Ora, anche se nell’Unione Europea non tutto è oro colato, fatto a occhio e croce il pro e il contro, penso che convenga starci dentro.

Un libro e una canzone

L’altro avvenimento, che ebbe una risonanza emotiva superiore al primo e durò anche più a lungo del precedente, cominciò nel mese di novembre del ’57, con la pubblicazione da parte dell’editore Giangiacomo Feltrinelli del libro Il dottor Zivago. Un libro che le autorità sovietiche avevano vietato al suo autore, Boris Pasternak, di pubblicare, intorno al quale, tuttavia, all’estero già circolavano delle voci, trapelate dall’associazione degli scrittori sovietici. Il testo era arrivato in Italia attraverso vicende rocambolesche, con la mediazione di Sergio D’Angelo, direttore della libreria del Partito Comunista Italiano a Roma, a cui l’autore l’aveva affidato. Pasternak sperava che la posizione politica del mediatore e l’essere anche Feltrinelli un comunista potesse ammorbidire le autorità sovietiche. Ciò nondimeno restava dubbioso della riuscita e fors’anche presago di gravi conseguenze, tant’è che dopo aver consegnato lo scritto a D’Angelo gli disse: “Siete invitato alla mia fucilazione!”.

Il libro ebbe un successo clamoroso. Pubblicato in italiano venne tradotto in molte lingue. Boris Pasternak fu insignito del premio Nobel per la letteratura, ma le autorità sovietiche gli imposero di rifiutarlo. L’intensa e disperata storia d’amore tra il dottor Yurij Zivago e l’infermiera Lara, ambientata in Russia negli anni terribili della rivoluzione bolscevica, diventò nel 1965 un film di successo altrettanto clamoroso, basti pensare che a Roma fece registrare il record assoluto di permanenza in prima visione: 600 giorni. Quel film che affascinò gli spettatori del tempo, è rimasto altresì indimenticato per l’avvincente melodia che ne fu il sottofondo musicale, Il Tema di Lara.

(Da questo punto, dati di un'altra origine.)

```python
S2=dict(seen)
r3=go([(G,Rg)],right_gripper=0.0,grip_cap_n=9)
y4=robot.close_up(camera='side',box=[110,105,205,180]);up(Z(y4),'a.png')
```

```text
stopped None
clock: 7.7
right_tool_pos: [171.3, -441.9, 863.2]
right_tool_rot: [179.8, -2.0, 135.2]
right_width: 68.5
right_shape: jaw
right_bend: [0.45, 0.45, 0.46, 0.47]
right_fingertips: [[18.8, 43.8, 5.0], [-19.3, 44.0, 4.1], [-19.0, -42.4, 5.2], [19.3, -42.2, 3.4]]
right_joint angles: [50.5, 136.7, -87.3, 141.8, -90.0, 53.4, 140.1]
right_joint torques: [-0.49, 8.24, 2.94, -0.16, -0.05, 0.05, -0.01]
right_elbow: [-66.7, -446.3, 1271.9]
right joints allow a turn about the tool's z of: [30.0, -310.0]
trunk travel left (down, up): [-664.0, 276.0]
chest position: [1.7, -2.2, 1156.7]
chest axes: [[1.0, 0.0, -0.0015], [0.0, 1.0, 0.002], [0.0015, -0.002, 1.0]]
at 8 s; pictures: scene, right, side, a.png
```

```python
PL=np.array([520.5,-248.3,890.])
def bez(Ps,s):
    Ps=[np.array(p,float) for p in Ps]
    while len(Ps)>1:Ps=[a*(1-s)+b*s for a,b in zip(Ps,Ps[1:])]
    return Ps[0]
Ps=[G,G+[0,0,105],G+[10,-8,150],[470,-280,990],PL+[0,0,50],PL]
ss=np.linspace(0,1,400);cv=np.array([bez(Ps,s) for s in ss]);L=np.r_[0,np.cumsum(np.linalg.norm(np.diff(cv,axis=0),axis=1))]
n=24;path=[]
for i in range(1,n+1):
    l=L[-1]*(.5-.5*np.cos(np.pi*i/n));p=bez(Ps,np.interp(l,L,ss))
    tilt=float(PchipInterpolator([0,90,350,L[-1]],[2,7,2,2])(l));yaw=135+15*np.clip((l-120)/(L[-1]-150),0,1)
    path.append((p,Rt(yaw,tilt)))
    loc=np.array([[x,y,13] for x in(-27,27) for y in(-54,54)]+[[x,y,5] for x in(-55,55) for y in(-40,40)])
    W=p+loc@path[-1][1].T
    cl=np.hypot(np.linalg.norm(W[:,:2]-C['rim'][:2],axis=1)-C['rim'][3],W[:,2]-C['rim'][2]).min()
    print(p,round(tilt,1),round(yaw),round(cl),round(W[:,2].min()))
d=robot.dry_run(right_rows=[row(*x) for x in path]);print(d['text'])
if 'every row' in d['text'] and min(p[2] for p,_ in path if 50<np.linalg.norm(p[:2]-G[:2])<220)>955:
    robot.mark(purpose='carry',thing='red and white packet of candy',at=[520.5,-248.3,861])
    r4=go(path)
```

Tutto italiano fu nel ’58 un evento musicale che valicò ben presto gli italici confini: il trionfo al festival di San Remo della canzone di Domenico Modugno Nel blu dipinto di blu, ribattezzato a voce di popolo Volare. Raggiunse una popolarità vicina a O sole mio, popolarità che in parte dura tuttora. Gli anni ’58 e ’59 segnarono l’ingresso alla grande del juke box nei bar e nelle sale da ballo (a Vieste il primo a introdurlo fu il bar Europa di Peppino Masanotti; s’infilava dentro una moneta e poi si selezionava il disco che si desiderava ascoltare). Quegli anni segnarono altresì l’affermazione di due musicisti-cantanti di nuovo genere, Renato Carosone e Fred Buscaglione. Il primo per il sapiente innesto del moderno stile musicale americano alla melodia italiana e napoletana, e il secondo per lo stile americaneggiante unito a testi fantasiosi.

L’aeronautica a Vieste

Nel 1958 mise un po’ a rumore la nostra città l’arrivo di un raggruppamento di militari dell’aeronautica, venuti ad installare i radar e quindi operare con quelli. Erano forse più di duecento. Dovevano “guardare” oltre la cosiddetta cortina di ferro, nella penisola balcanica, stante la guerra fredda in corso allora tra le potenze occidentali e quelle orientali.

Gli alloggi per i militari vennero costruiti in località Chiesiola, mentre gli ufficiali si sistemarono nell’albergo Adriatico, preso tutto in affitto.

Durante gli anni della loro permanenza a Vieste intercorsero rapporti più che buoni tra il comando del raggruppamento e le autorità civili, e tra le ragazze del posto e i giovani in divisa azzurra si accesero molte simpatie coronate con i fiori d’arancio e i confetti. Negli anni che seguirono l’Aeronautica, con la collaborazione del nostro Comune, costruì un gruppo di palazzine al lungomare Europa per i militari che avevano messo su famiglia e per quelli che già l’avevano.

Il radar rimase operativo a Vieste sino al 1964, quando cominciò il trasferimento del tutto nella foresta Umbra, trasferimento che venne completato nel 1966.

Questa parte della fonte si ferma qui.